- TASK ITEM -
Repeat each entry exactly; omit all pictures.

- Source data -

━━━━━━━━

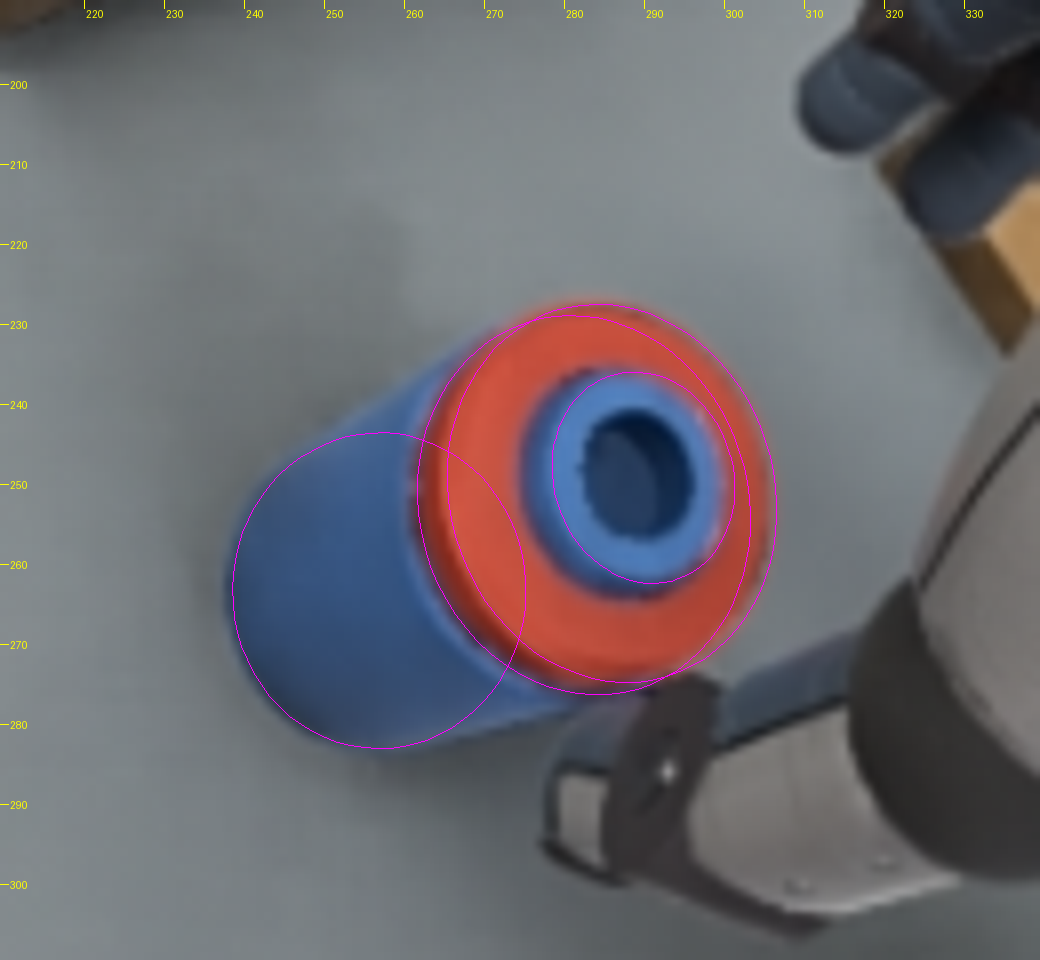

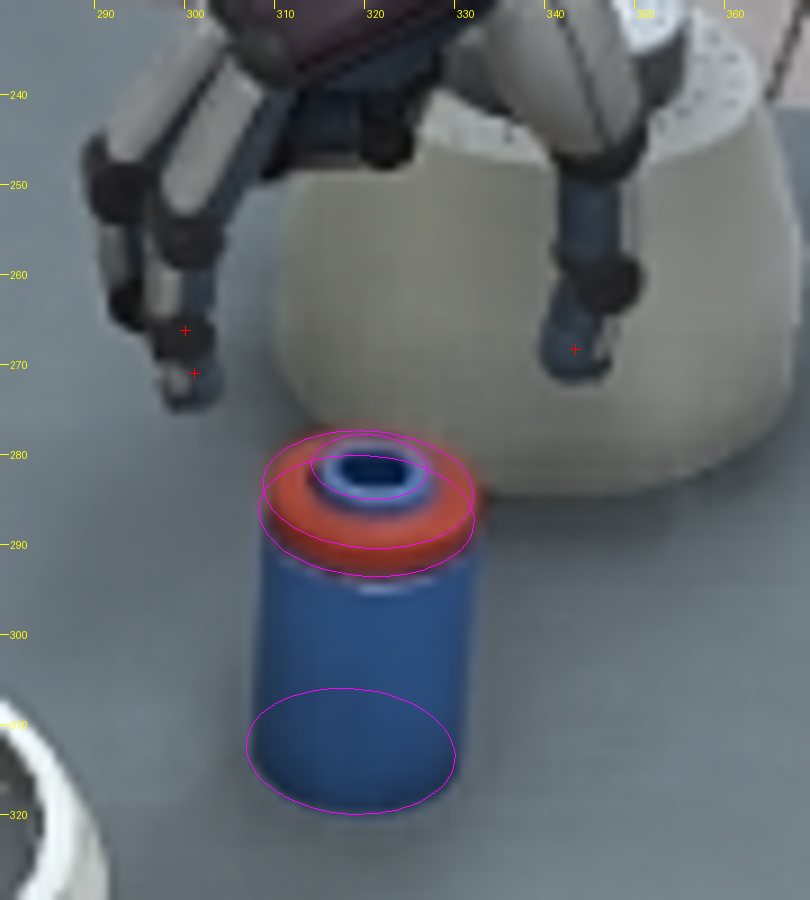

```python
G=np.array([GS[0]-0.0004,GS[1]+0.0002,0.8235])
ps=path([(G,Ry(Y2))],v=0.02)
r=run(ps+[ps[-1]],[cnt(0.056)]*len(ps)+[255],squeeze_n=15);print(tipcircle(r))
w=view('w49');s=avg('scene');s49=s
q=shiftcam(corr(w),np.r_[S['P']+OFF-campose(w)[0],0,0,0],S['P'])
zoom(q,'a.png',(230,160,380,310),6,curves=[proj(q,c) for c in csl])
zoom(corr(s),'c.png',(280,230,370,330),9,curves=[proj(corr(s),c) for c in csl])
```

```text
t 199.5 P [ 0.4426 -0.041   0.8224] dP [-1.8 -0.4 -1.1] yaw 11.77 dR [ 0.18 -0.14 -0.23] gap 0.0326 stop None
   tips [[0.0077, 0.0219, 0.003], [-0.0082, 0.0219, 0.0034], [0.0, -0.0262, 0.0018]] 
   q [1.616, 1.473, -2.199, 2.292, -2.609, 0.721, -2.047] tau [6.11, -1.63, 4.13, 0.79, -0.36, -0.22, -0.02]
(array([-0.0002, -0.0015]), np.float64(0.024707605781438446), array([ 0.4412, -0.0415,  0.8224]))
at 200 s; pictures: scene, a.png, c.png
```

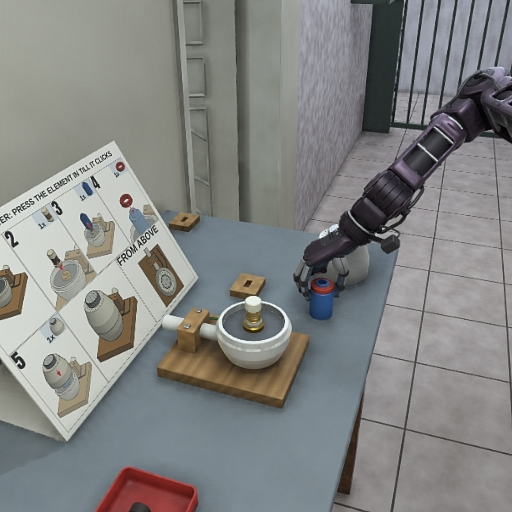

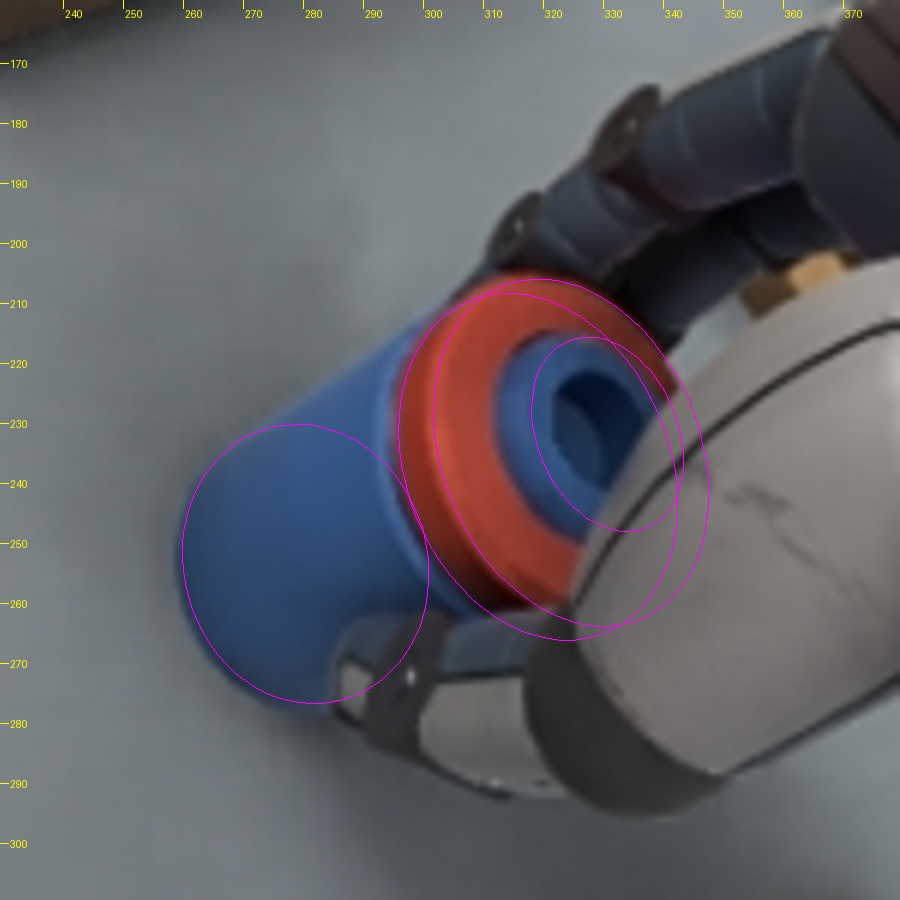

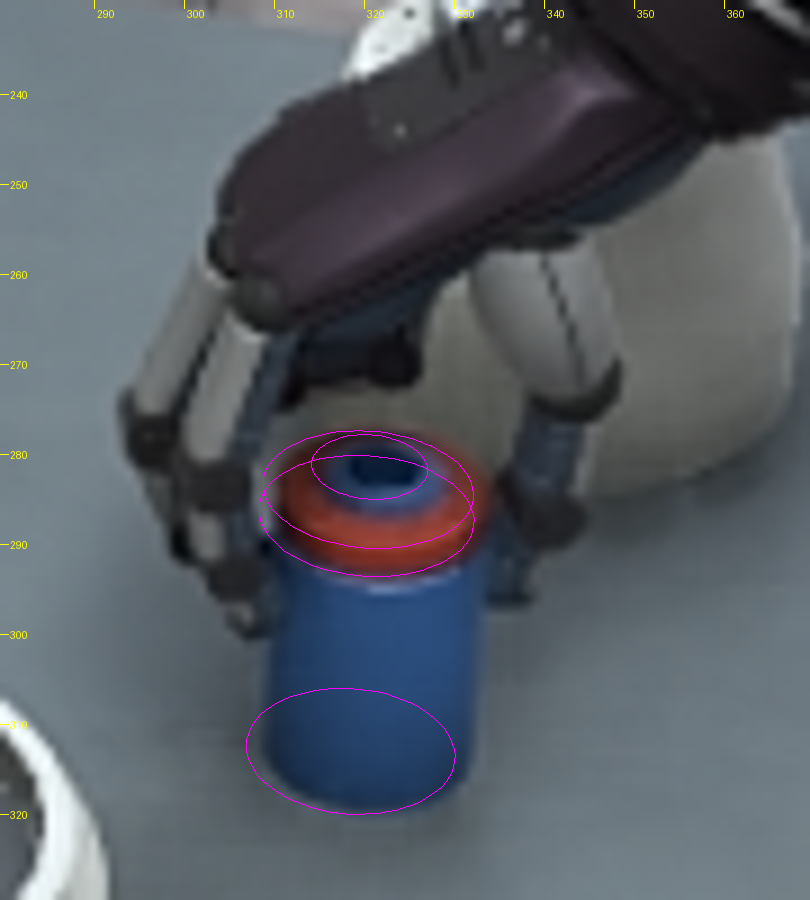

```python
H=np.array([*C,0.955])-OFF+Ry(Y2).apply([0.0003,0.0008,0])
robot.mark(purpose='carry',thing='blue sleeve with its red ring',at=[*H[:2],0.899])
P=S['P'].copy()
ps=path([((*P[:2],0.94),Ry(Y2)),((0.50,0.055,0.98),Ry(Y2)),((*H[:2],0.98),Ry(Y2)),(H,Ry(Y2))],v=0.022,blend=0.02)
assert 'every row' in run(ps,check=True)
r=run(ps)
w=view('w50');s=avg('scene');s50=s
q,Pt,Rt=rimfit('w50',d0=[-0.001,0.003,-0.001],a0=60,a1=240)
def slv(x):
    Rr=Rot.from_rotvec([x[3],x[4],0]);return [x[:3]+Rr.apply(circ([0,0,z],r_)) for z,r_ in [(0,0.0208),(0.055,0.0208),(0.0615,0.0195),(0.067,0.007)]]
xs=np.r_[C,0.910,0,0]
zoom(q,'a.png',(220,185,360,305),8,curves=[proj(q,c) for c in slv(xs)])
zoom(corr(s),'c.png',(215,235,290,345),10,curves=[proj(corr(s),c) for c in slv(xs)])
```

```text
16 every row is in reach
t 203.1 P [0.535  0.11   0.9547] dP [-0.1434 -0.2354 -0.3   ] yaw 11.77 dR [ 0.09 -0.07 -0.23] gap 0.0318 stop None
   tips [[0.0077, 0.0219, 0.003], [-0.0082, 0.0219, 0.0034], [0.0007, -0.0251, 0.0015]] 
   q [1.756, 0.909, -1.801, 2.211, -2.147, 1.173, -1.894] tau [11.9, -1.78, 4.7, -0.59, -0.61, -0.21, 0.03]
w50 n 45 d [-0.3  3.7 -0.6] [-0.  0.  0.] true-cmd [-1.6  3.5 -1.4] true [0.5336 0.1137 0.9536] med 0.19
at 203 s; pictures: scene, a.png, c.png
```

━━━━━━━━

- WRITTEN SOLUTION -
```python
G=np.array([GS[0]-0.0004,GS[1]+0.0002,0.8235])
ps=path([(G,Ry(Y2))],v=0.02)
r=run(ps+[ps[-1]],[cnt(0.056)]*len(ps)+[255],squeeze_n=15);print(tipcircle(r))
w=view('w49');s=avg('scene');s49=s
q=shiftcam(corr(w),np.r_[S['P']+OFF-campose(w)[0],0,0,0],S['P'])
zoom(q,'a.png',(230,160,380,310),6,curves=[proj(q,c) for c in csl])
zoom(corr(s),'c.png',(280,230,370,330),9,curves=[proj(corr(s),c) for c in csl])
```

```text
t 199.5 P [ 0.4426 -0.041   0.8224] dP [-1.8 -0.4 -1.1] yaw 11.77 dR [ 0.18 -0.14 -0.23] gap 0.0326 stop None
   tips [[0.0077, 0.0219, 0.003], [-0.0082, 0.0219, 0.0034], [0.0, -0.0262, 0.0018]] 
   q [1.616, 1.473, -2.199, 2.292, -2.609, 0.721, -2.047] tau [6.11, -1.63, 4.13, 0.79, -0.36, -0.22, -0.02]
(array([-0.0002, -0.0015]), np.float64(0.024707605781438446), array([ 0.4412, -0.0415,  0.8224]))
at 200 s; pictures: scene, a.png, c.png
```




```python
H=np.array([*C,0.955])-OFF+Ry(Y2).apply([0.0003,0.0008,0])
robot.mark(purpose='carry',thing='blue sleeve with its red ring',at=[*H[:2],0.899])
P=S['P'].copy()
ps=path([((*P[:2],0.94),Ry(Y2)),((0.50,0.055,0.98),Ry(Y2)),((*H[:2],0.98),Ry(Y2)),(H,Ry(Y2))],v=0.022,blend=0.02)
assert 'every row' in run(ps,check=True)
r=run(ps)
w=view('w50');s=avg('scene');s50=s
q,Pt,Rt=rimfit('w50',d0=[-0.001,0.003,-0.001],a0=60,a1=240)
def slv(x):
    Rr=Rot.from_rotvec([x[3],x[4],0]);return [x[:3]+Rr.apply(circ([0,0,z],r_)) for z,r_ in [(0,0.0208),(0.055,0.0208),(0.0615,0.0195),(0.067,0.007)]]
xs=np.r_[C,0.910,0,0]
zoom(q,'a.png',(220,185,360,305),8,curves=[proj(q,c) for c in slv(xs)])
zoom(corr(s),'c.png',(215,235,290,345),10,curves=[proj(corr(s),c) for c in slv(xs)])
```

```text
16 every row is in reach
t 203.1 P [0.535  0.11   0.9547] dP [-0.1434 -0.2354 -0.3   ] yaw 11.77 dR [ 0.09 -0.07 -0.23] gap 0.0318 stop None
   tips [[0.0077, 0.0219, 0.003], [-0.0082, 0.0219, 0.0034], [0.0007, -0.0251, 0.0015]] 
   q [1.756, 0.909, -1.801, 2.211, -2.147, 1.173, -1.894] tau [11.9, -1.78, 4.7, -0.59, -0.61, -0.21, 0.03]
w50 n 45 d [-0.3  3.7 -0.6] [-0.  0.  0.] true-cmd [-1.6  3.5 -1.4] true [0.5336 0.1137 0.9536] med 0.19
at 203 s; pictures: scene, a.png, c.png
```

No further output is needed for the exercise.